The task directory lives under your home folder and is organized by team name:
~/.claude/tasks/{team-name}/
├── tasks.json # All tasks, statuses, assignments
├── agent_{id}_1.json # Individual agent state
├── agent_{id}_2.json
└── ...
The tasks.json file is the single source of truth. Any agent can read it at any time to see the full picture of what is done, what is in progress, and what is still waiting. Individual agent state files track each agent's context usage, elapsed time, and current assignment — information the lead uses to make scheduling decisions.
Task Lifecycle
Every task passes through a well-defined sequence of states.
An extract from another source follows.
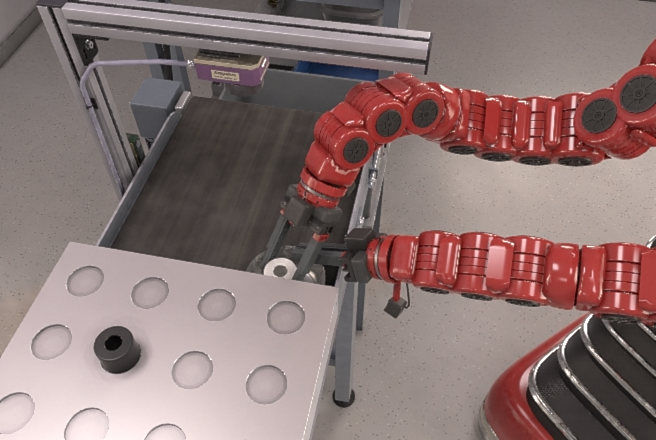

Understanding this lifecycle helps you anticipate where coordination might break down and how to intervene when it does.
pending (task created, waiting to be claimed)
↓
in_progress (teammate is actively working on it)
↓
completed (work finished)
Claude Code's task system uses three states. A task starts as pending when created by the lead. It moves to in_progress when a teammate claims it and begins work. It becomes completed when the work is done. Tasks in a completed group are removed when the team finishes. The system is intentionally simple — the complexity lives in how agents coordinate around these states, not in the states themselves.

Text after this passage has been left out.